Wednesday, 10 July 2013

Ed finally breaks the union link?

It would be an ironic twist of history that Ed-the-geek, the non-entity who crept into leadership only  because he was the least offensive option to the power-brokers of the Labour Party, should be the one who crosses the Rubicon and breaks the links with the unions.

Let's be clear that the arrangement whereby trade union members had affiliated membership of the party and where local branches affiliated to local parties and made up the general management committees of constituency parties never made Labour the worker-controlled party that the rhetoric would suggest. 

From its earliest days there was a mixture in the party membership of the middle class and workers. In earlier time the middle class component was drawn from intellectuals, bohemians and that layer of the middle class engaged in 'public service professions'. It is very different today. As both  UNITEs Len McCluskey and the CWU's Billy Hayes have pointed out in the past few days, Labour is now run by and for not working people but by a political class -  and politics has become a posh boy's game. 

Possibly the rot goes back to Harold Wilson - the working class grammar school boy who never actually worked outside of the union and party machine. Even coming from a working class background and having worked in a proper job has historically been no guarantee that individuals would continue to represent workers' interests - Ernest Bevin springs to mind as personifying the phenomenon of the thoroughly capitalist and collaborationist union baron.

But - in spite of all these caveats - the union link did mean something. The fact that local parties were structurally tied to local unions meant that at times some sort of control could be exercised. And so at certain times by a fragile,  indirect and imperfect process, the party was forced to reflect workers' interests - the 1945 government is the obvious example of this, but so too are the battles within the party in the 1970s.

Miliband's announcement yesterday  only goes to complete a process begun by Kinnock in the 1980s to make Labour finally free of this increasing  tenuous link. Surely nobody on the Left can now argue that there is any life still remaining in the Labour corpse. 

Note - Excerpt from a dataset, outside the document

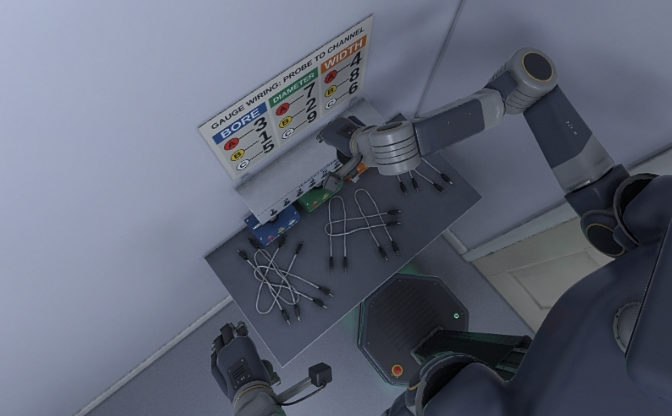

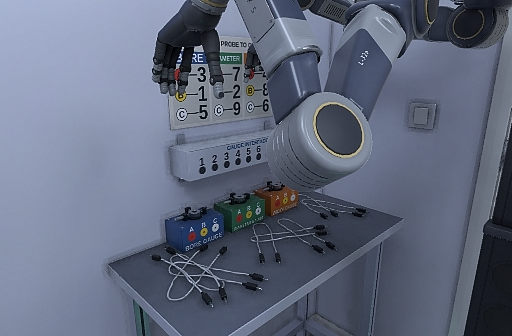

It defied all logic that some elements were arguing that this corpse could somehow be revived. Ironically it was McCluskey's own belief in this - brought to a head by the Falkirk affair - that has been the catalyst for Miliband's announcement. Incidentally McCluskey's welcoming reaction to the announcement may at first seem bizarre - but of course the removal of mass party membership will not represent the end of union funding only the breaking of automatic union funding. In fact it may even boost the power of union bosses in giving them the power to opt to make donations to party funds in return for influencing policies - possibly taking Labour even closer to the type of lobbying and power-play machinations seen in the Democratic party in the US. 

The only upside of all this is that it might just kill of the  few remaining illusions that people may have left in Labour.